Il Governo vuole un progressivo ritorno alla normalità, ad agosto stadi al 40/50% con greenpass. Gli Ultras tuonano: o tutti o nessuno.

Chiunque stia leggendo è ben conscio del periodo che ci stiamo – forse – mettendo alle spalle. Il COVID-19 è sempre all’ordine del giorno, ma da qualche tempo anche con l’aiuto dei vaccini i toni sono senz’altro meno accesi rispetto ai primi mesi dell’anno. Nonostante la variante “delta” sia ben radicata in Italia, il calcio non può attendere e in queste ore si sta parlando di riapertura degli impianti sportivi. Ancora una volta ci saranno importanti limitazioni per l’accesso agli stadi tramite l’utilizzo del green pass.

Si pensa ad una presenza ridotta tra il 40% e il 50% – a seconda del colore della regione – per tutti gli impianti di Serie A. Merito di questo primo rientro è sicuramente dell’Europeo conclusosi questa estate. L’evento ha fatto da apripista, il vaccino, poi, è sicuramente stato un ulteriore passo in avanti in questo senso.

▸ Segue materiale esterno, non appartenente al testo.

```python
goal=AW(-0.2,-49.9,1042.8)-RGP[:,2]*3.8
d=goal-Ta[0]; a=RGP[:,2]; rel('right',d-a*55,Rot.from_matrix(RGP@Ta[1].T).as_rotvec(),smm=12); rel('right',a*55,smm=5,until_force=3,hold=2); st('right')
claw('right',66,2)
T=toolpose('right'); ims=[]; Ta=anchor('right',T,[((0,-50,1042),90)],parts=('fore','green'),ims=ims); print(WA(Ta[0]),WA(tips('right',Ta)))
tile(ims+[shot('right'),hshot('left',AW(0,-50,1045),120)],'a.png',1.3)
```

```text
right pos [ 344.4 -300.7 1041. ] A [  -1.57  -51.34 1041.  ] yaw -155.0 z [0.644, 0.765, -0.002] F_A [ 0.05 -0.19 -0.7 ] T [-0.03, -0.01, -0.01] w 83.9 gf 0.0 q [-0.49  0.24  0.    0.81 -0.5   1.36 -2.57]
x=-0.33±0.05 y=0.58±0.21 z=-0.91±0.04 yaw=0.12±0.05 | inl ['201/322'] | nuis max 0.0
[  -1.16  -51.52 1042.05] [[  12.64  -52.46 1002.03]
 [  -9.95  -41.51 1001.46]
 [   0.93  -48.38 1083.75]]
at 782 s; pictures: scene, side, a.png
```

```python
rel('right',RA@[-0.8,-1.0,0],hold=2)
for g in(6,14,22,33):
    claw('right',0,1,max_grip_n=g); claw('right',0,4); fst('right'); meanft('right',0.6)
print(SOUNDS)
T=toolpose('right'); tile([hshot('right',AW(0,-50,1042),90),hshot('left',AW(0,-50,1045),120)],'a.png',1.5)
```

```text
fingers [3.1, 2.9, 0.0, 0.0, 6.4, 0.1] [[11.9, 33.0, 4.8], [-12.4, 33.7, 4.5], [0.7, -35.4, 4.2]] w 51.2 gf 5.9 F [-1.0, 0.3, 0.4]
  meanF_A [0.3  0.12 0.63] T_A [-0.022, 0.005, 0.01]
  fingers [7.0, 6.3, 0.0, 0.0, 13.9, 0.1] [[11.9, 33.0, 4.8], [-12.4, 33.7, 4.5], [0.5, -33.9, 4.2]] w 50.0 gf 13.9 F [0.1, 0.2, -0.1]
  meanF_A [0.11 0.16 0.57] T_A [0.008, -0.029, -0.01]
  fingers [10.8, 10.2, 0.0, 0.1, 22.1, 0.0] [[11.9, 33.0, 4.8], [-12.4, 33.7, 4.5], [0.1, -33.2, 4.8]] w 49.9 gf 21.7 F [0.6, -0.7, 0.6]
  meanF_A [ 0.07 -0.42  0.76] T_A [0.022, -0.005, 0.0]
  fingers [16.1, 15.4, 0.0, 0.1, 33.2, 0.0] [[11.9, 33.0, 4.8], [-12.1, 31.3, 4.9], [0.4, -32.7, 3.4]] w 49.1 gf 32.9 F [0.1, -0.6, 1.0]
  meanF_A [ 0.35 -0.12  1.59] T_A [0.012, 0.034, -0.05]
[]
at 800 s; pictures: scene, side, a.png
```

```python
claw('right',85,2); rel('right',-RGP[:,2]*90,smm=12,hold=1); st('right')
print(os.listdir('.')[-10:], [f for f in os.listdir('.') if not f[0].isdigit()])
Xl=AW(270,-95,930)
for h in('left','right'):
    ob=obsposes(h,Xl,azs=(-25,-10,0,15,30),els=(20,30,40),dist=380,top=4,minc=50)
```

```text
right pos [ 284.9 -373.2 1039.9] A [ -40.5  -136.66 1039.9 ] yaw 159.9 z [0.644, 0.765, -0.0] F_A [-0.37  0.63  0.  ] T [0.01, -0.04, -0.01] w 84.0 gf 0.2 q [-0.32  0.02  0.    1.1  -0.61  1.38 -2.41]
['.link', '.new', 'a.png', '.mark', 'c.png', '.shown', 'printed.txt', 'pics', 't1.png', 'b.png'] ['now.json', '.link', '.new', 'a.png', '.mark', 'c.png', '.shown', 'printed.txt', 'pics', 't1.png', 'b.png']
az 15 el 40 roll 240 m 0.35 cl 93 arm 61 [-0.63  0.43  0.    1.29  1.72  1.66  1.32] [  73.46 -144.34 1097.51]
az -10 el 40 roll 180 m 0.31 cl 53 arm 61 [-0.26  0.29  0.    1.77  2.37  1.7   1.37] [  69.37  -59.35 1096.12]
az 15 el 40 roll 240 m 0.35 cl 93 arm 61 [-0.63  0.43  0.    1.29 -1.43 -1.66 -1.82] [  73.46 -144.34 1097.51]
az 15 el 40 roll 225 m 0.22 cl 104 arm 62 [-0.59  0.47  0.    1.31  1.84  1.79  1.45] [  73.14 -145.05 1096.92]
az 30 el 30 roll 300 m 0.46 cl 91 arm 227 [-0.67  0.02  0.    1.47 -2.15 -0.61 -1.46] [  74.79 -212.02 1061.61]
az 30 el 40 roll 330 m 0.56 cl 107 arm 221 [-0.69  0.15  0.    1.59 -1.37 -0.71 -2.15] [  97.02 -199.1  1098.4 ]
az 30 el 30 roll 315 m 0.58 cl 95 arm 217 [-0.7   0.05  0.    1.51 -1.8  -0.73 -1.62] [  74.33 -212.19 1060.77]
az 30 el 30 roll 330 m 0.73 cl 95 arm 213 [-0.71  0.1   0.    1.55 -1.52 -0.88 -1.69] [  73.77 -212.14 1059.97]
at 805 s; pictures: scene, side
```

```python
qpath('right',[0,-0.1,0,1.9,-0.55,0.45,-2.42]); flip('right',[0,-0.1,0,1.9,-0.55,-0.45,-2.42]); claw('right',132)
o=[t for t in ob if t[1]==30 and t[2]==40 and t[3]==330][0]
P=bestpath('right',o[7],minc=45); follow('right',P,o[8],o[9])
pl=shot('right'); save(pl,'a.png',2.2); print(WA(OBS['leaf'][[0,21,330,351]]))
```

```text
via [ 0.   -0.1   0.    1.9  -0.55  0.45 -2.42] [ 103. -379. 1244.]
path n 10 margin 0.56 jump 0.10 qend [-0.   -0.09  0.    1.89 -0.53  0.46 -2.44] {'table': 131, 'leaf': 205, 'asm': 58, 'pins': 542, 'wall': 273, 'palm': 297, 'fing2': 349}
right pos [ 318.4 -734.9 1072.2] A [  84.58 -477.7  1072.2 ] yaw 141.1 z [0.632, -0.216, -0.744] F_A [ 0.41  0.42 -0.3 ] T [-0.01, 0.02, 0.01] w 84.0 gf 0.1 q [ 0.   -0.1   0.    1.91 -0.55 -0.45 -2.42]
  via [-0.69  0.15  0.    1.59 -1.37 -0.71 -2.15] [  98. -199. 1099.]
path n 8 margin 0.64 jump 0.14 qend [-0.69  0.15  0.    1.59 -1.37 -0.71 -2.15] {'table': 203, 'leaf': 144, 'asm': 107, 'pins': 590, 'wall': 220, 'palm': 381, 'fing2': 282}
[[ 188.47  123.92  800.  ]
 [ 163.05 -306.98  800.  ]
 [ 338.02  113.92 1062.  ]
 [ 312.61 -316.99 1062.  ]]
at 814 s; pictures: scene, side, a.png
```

Se però da una parte c’è la volontà di un ritorno alla normalità, qualcuno frena su questo fronte. Diversi gruppi ultrà italiani si dicono contrari a rientrare parzialmente. O tutti o nessuno. Si sono susseguiti diversi striscioni per l’intera penisola italiana e tra i primi ci sono i tifosi della Sampdoria, che in occasione dell’amichevole contro il Verona scrivono: “Per noi non è ancora il momento, rientreremo solo al 100%“. Striscione ripreso anche dal gruppo degli Eagles Supporters – di cui abbiamo parlato in un precedente articolo – che con l’occasione fanno partire un sondaggio Instragram tra i propri seguaci.

Quest’anno potrebbe essere l’anno decisivo per un rientro, anche parziale. Il nostro invito è quello di soffermarsi a come il paese era epidemiologicamente nel settembre 2020, a quali erano le aspettative per l’inverno e come il vaccino era una promessa. Le cose sono profondamente cambiate anche da inizio 2021, quando il nostro paese aveva visto un’intensa crescita del virus, ora fortunatamente diminuita. Il peggio è passato verrebbe da dire, ma non è del tutto così. Questo virus – che abbiamo imparato a conoscere – è imprevedibile. Subdolo. Aggressivo. Un rientro a capienza ridotta è la cosa più razionale, almeno per noi. Il nostro augurio è che nessuno possa essere discriminato, non vorremmo vedere troppi biglietti assegnati ad amici o parenti “dì”. In un calcio che è sempre più proiettato al guadagno è facilmente prevedibile un epilogo simile.

Ci attendono ancora mesi intensi, forse imprevedibili. Speriamo di poter gioire più quanto abbiamo sofferto la scorsa stagione.